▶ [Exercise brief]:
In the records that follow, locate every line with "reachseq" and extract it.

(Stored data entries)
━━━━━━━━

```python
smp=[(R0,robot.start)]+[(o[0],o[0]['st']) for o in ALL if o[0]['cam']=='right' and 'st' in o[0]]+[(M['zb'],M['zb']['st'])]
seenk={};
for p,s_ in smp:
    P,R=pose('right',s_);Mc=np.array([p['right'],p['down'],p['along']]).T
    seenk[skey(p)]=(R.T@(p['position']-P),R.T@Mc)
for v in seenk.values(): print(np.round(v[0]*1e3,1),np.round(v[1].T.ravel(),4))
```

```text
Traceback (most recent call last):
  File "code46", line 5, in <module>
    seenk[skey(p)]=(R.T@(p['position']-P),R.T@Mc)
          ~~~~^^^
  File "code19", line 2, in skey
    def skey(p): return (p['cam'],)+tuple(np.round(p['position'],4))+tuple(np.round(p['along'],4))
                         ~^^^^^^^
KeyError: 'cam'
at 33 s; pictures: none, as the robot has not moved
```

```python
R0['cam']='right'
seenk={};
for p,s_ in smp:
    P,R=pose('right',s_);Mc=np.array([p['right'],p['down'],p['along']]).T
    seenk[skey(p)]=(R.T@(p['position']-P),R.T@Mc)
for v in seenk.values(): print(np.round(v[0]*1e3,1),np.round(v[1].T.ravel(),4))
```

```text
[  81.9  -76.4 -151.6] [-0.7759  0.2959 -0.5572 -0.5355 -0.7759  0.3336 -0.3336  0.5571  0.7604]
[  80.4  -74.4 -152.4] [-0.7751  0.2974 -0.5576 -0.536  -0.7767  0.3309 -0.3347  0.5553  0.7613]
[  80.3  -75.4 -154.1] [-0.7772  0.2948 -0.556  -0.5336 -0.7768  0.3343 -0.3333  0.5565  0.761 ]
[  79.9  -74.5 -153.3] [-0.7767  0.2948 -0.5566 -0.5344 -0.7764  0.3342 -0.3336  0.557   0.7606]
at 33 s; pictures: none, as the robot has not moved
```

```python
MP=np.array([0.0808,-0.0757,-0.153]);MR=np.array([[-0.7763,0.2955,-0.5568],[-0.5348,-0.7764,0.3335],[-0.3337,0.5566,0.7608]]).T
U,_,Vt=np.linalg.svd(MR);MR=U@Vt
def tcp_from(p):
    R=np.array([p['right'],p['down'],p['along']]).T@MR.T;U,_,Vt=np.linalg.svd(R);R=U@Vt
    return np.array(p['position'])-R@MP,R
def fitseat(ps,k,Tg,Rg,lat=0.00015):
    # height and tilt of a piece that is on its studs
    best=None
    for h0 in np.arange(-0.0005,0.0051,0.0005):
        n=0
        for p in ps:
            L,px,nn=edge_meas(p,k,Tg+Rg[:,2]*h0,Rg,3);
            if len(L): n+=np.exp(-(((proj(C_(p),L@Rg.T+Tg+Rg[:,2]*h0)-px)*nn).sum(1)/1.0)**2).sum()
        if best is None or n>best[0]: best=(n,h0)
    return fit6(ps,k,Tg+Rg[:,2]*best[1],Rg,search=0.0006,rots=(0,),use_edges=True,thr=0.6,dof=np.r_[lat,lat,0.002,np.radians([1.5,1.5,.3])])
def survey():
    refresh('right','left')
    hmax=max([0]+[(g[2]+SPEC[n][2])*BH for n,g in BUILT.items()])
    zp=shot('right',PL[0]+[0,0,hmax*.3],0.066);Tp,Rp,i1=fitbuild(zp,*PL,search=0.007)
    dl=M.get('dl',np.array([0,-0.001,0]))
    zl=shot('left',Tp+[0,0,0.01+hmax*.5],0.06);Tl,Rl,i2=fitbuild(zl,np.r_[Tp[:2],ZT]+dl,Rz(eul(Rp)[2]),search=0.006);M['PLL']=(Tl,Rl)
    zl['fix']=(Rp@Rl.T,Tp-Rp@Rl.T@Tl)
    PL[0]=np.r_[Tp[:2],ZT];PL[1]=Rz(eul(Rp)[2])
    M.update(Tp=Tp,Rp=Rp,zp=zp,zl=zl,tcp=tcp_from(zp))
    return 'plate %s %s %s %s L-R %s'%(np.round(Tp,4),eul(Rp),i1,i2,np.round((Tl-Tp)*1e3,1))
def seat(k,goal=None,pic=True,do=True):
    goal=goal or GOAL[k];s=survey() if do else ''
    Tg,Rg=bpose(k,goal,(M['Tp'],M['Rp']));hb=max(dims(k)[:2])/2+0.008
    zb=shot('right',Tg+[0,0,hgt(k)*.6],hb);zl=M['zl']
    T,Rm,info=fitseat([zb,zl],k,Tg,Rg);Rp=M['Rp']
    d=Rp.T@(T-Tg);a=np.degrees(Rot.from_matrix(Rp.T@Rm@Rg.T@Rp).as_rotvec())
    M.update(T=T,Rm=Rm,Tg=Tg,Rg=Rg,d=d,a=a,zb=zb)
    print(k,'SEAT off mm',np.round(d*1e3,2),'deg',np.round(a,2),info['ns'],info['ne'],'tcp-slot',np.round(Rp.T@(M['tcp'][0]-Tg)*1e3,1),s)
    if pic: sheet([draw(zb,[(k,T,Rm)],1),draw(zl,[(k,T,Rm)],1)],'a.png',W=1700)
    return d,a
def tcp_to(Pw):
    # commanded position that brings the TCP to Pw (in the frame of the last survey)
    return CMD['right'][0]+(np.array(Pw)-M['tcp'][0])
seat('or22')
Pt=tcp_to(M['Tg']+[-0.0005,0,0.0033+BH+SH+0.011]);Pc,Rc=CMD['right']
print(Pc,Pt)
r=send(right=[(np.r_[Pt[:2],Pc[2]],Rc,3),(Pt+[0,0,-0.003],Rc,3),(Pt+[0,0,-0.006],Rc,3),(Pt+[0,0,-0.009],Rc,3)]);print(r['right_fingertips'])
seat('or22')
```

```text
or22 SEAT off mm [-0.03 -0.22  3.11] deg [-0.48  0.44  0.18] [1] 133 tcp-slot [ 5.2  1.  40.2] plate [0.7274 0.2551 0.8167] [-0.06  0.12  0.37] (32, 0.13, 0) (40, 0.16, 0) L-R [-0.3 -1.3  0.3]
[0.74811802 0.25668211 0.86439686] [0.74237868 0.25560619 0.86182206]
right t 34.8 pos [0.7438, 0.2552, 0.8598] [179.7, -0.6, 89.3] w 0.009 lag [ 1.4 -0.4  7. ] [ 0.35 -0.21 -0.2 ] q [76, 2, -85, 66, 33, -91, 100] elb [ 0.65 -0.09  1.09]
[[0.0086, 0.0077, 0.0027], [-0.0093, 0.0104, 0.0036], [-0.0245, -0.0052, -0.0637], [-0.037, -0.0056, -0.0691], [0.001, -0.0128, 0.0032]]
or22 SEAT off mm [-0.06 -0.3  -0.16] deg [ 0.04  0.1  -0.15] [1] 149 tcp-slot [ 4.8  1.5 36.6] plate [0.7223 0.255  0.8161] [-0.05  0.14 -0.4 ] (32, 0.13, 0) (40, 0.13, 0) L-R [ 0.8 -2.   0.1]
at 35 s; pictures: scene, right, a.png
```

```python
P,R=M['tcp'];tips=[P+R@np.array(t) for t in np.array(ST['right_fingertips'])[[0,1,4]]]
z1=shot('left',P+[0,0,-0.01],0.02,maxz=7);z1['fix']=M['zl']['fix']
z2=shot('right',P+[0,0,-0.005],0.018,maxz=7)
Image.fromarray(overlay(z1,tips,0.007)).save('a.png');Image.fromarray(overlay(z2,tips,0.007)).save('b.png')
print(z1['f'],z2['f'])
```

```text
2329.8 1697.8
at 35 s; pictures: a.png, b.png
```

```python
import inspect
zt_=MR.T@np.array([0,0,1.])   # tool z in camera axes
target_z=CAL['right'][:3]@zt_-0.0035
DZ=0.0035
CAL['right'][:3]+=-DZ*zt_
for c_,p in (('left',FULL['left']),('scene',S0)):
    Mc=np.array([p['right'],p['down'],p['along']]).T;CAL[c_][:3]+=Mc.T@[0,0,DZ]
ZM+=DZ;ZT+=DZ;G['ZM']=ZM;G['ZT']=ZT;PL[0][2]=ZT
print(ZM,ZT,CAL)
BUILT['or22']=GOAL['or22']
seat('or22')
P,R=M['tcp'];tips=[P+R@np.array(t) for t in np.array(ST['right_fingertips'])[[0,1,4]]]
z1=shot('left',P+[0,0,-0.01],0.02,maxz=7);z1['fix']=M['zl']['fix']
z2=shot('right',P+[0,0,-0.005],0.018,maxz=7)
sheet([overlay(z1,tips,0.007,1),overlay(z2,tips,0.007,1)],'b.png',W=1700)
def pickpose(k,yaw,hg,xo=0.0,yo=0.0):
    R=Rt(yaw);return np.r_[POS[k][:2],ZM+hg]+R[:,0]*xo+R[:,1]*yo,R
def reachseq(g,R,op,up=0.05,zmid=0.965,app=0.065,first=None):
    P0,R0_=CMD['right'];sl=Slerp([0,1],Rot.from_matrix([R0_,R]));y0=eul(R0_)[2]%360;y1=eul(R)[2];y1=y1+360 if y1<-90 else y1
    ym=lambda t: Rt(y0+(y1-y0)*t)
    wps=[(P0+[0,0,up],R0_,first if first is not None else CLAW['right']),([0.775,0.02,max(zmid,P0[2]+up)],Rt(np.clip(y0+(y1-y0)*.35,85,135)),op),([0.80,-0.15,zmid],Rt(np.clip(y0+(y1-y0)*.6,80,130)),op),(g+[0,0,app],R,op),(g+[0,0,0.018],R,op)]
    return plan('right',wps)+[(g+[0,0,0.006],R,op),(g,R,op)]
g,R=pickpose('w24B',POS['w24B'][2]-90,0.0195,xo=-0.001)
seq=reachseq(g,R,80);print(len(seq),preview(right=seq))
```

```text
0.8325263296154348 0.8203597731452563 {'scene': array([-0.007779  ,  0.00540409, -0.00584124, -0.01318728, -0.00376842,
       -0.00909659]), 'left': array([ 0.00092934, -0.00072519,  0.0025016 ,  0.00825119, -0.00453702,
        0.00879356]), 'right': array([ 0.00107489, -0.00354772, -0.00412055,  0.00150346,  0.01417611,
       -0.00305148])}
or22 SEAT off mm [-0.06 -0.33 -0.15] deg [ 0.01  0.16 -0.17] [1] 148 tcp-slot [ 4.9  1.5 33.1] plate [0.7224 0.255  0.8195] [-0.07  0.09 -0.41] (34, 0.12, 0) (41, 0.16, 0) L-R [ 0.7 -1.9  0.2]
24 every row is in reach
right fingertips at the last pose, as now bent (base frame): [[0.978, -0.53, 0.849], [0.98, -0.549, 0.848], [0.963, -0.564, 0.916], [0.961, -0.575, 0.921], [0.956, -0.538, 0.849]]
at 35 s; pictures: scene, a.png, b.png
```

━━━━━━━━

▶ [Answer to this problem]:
def reachseq(g,R,op,up=0.05,zmid=0.965,app=0.065,first=None):
seq=reachseq(g,R,80);print(len(seq),preview(right=seq))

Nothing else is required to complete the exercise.